Refletindo sobre a carta do Papa pelos vinte anos da Fraternidade, esclareceu-se-me a questão: o Espírito Santo é a realização providencial do termo último de um conselho eterno, é o ponto fixo, definido pela criação do Espírito, do gênio de Deus.
“Conselho” é perceber a dimensão infinita, inatingível, invencível do Espírito Santo. Isto revela a razão que justifica o método da Encarnação. Sem essa passagem, não se entenderia a Mãe de Cristo.
Tudo isto não pode apresentar-se ao homem senão como método supremo da liberdade de Deus: a liberdade de Deus é o infinito poder que fixa – estabelece – em seu olhar a obra do Espírito: Veni, Creator Spiritus, mentes tuorum visita.
Essas coisas precisam ser lidas com humildade, porque Deus nos destina ao eterno, faz-nos eternos porque nos destina a entender quem somos, e isto acontece nos espaços infinitos do tempo.

2) A pessoa, o tu da pessoa é o lugar que garante a nobreza geradora, na consciência contínua (sempre superior a si mesma) da grande promessa que domina toda a ação do Espírito. Deus cria o homem e o invade com o desejo, é um desejo sem fim, como é para nós o fogo de um dinamismo infinito comparado com uma fonte temporária. Deus é a medida da invasão do desejo, sendo Deus a medida do desejo.
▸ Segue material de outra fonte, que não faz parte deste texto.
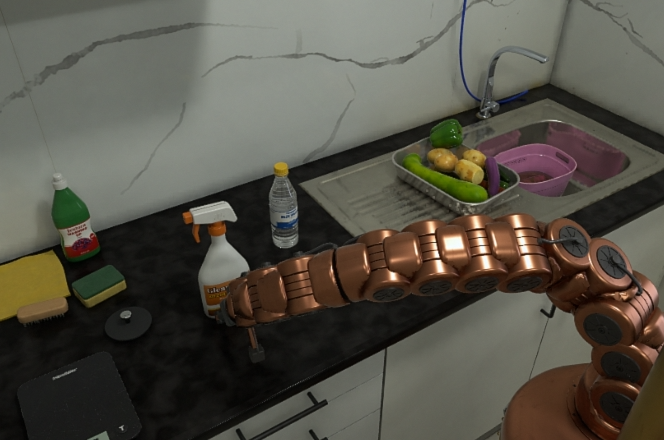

É só tendo presente a Deus que tomamos consciência de que o que temos em nós é uma fonte sem limite.
Isto quer dizer que o Espírito suscita no homem a palavra, o conselho que o define. E essa palavra coincide com um poder missionário, isto é, volta aos campos da própria terra como desafio provocador.

3) A totalidade do empenho da pessoa torna “uno” – unicum – o que seria uma luz temporária de participação, fórmula eterna última do Mistério amoroso, a vertiginosa dramaticidade em que o tu precipita, do interior de todas as coisas, num abraço cósmico.

4) O amor é, assim, a fórmula participativa no que seria puramente efêmero.
Spiritus est Deus, o Espírito é Deus, mas o Espírito de Deus é amor: Deus charitas est (a essência da Trindade são os três que se amam). A essência do Ser é o amor, esta é a grande revelação. Por isso, toda a lei moral é totalmente definida pelo termo caridade.

5) A caridade reluz então como única forma da moralidade, que surge como êxtase de esperança, inesgotável esperança. “És fonte vivaz de esperança”.
A esperança passa como luz nos olhos e como ardor no coração daquele Ser que define a recompensa da espera humana. Não é um prêmio porque o eu seja capaz, mas porque o eu vive o êxtase da esperança.
A esperança é uma fórmula vivaz, alegre e, em seu ímpeto, em sua pureza de conteúdo, dita a imagem da humanidade toda: a caridade como forma da moralidade.
Como quando Jesus disse diante do jovem rico: “Vai, vende tudo o que tens e vem comigo”; sendo essas palavras a forma da moralidade, o rapaz não tinha muita força e não O seguiu. Tudo o que acontece é graça, e toda a graça está naquele Tu em que acontece a realização.

6) No coração do homem, desde a misericórdia até o perdão, e desde a riqueza insoldável, a alegria acumula-se como luz sem fronteiras, que assegura a intensidade da bondade criadora.

7) A “música” humana é o palco no qual tudo acontece: e o Mistério torna-se o povo humano e o “coro” do Infinito. Realiza-se assim uma ênfase de personalidade cristã: levantamo-nos de manhã para ir à missa, para nos tratar, para ir trabalhar, pelos filhos… levantamo-nos por uma explosão em nós mesmos do fato de Cristo!

Cumprimento vocês, suas famílias e suas comunidades.